— А я одна.
— Мы знаем. Это камера… для тех, кого хотят держать в одиночке, или для тех, кто под следствием.
— Здесь подолгу держат?
— Когда как… Но ты будешь освобождена раньше… Партизаны вот-вот ворвутся в Бержерак.
Роз не решилась его разуверять. Впрочем, может быть, он сказал это только для нее, чтобы ее подбодрить…
— Наш разговор не подслушивают?
— Нет. Сейчас, во всяком случае, нет.
— Сколько сейчас времени?
— Примерно без четверти десять. Только что раздали хлеб. Надо будет кончить разговор незадолго до раздачи похлебки. Остается еще минут двадцать… Ты можешь сказать свое имя? Потом мы будем называть тебя Роз.
— Да это как раз моя кличка.
— Роз, а дальше как?
— Франс.
Говоривший умолк. Роз с волнением оглянулась на дверь.
— Здравствуй, Роз! — сказал кто-то другой.
Роз показалось, что этот голос ей знаком. Она напрягала память, боясь ошибиться.
— Кто ты?
— Ты меня не узнаешь? Целую тебя в обе щеки.
— Пожалуйста, скажи еще что-нибудь.
— Твой долговязый приятель, докер… из Бордо…
— Леру!
Это было так неожиданно, так замечательно, что Роз чуть не свалилась со своей вышки.
— И я, — сказала она, плача от радости, — целую тебя от всего сердца.
Наступило молчание.
— Можешь себе представить, — заговорил Леру, — от волнения я чуть не расквасил себе физиономию. Кстати, здесь меня зовут Антуаном. — И он принялся напевать:
Антуаном меня зовут…Пионы в саду цветут…
— Идея! Мы будем звать тебя теперь Пионом, это тоже название цветка.
— Пусть, если тебе так нравится, — сказала Роз, ей уже хотелось смеяться. — Но как ты сам здесь очутился?

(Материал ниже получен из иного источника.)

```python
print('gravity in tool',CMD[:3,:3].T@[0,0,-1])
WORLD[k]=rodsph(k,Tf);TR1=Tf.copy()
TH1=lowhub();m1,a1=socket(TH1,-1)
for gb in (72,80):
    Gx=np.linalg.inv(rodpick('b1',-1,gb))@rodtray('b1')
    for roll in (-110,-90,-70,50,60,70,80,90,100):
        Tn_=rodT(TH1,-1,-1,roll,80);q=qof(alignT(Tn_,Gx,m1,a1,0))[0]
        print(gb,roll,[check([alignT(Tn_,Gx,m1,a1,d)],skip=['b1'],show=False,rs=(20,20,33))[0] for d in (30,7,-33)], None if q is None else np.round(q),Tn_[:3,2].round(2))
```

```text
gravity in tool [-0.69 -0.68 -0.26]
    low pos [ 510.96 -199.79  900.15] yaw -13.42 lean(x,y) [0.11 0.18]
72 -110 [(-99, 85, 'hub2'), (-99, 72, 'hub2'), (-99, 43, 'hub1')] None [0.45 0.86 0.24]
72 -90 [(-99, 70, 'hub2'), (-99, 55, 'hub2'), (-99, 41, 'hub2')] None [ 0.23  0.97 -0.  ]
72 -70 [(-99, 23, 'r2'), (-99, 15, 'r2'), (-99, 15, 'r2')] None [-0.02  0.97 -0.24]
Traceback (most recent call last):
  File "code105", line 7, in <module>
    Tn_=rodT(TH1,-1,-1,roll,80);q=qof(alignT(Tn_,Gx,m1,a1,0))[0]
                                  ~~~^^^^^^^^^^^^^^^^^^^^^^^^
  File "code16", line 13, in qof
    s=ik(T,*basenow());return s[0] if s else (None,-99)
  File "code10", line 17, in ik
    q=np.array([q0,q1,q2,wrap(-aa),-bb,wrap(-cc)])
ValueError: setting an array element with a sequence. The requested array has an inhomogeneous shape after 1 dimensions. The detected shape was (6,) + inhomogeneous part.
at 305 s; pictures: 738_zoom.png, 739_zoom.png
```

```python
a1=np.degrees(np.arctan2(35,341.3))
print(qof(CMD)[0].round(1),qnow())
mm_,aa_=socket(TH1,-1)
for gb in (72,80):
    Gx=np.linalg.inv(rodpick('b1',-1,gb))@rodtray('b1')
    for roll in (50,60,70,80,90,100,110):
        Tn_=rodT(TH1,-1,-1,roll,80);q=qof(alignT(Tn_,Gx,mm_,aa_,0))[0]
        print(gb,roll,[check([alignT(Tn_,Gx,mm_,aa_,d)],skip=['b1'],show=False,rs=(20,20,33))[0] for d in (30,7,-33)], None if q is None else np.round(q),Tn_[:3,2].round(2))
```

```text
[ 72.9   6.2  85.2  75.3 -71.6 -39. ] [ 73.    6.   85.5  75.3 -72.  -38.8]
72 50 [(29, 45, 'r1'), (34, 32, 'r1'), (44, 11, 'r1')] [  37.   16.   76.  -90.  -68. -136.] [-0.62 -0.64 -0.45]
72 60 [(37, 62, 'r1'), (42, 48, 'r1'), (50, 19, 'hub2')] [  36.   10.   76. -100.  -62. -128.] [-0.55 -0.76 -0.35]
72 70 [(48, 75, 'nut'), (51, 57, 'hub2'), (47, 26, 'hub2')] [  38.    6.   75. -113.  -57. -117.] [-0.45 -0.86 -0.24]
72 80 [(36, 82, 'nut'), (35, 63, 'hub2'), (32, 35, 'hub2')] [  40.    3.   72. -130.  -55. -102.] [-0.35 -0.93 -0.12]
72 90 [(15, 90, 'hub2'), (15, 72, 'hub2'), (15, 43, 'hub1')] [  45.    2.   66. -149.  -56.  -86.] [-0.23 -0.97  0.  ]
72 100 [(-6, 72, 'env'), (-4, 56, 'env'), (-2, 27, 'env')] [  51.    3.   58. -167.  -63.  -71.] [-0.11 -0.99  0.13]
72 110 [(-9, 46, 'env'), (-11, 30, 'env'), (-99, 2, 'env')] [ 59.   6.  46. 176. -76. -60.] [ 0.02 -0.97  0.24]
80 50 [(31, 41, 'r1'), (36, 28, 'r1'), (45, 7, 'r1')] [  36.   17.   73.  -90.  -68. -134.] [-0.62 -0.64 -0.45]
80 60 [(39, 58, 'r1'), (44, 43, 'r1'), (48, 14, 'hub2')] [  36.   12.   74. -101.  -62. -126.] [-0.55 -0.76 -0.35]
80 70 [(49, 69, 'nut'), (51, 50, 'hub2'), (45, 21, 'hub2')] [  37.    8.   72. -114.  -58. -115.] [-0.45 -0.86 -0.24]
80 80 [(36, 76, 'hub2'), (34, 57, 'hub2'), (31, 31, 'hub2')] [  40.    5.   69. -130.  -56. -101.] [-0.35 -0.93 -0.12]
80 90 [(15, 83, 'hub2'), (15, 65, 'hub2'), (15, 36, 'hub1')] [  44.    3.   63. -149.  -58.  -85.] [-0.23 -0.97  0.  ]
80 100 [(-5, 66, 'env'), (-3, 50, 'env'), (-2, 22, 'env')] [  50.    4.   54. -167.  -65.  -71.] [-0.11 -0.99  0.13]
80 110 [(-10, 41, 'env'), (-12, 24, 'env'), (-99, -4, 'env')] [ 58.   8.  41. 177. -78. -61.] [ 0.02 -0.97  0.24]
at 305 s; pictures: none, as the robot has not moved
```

— Вышло исключительно удачно. Я потом тебе объясню. А ты как?
— Я работала в департаменте.
— Здорово! Ты, значит, видела Марсо?
— Да, видела.
— Как он поживает? Надеюсь, хорошо?
— Да… Вчера вечером на допросе мне сказали, что он якобы арестован… Только я этому не верю.
— И никогда подобным трюкам не верь. Вот и мне они с самого начала внушали: и Марсо, и все остальные… даже Морис. Представляешь! А на самом-то деле фашистов самих везде бьют. Что же они собираются с тобой делать?
— Обещали — к столбу. Это должно было состояться сегодня утром…
— Нам всем говорили то же самое, да только у них не хватит времени.
Роз показалось, что в голосе Леру уже меньше уверенности. Она на секунду задумалась, потом спросила:
— Почему ты так думаешь?
— Да по всему видно. Ты сама знаешь, как сейчас быстро развертываются события… А кроме того, у нас есть связь с товарищами на воле. Мы сообщим им, что ты здесь. Ты не унывай — это главное, не падай духом…
— Вместе со мной был арестован еще один товарищ. Я беспокоюсь о его судьбе.
— Мужчина или женщина?
— Мужчина, крестьянин, хороший товарищ.
— Видно, он сидит не с нашей стороны. Мы выясним и расскажем тебе о нем после похлебки. Еще один вопрос — тебя били?
— Да.
— Очень сильно?
— Достаточно.
— Негодяи! Не унывай, скоро мы им накладем по шее…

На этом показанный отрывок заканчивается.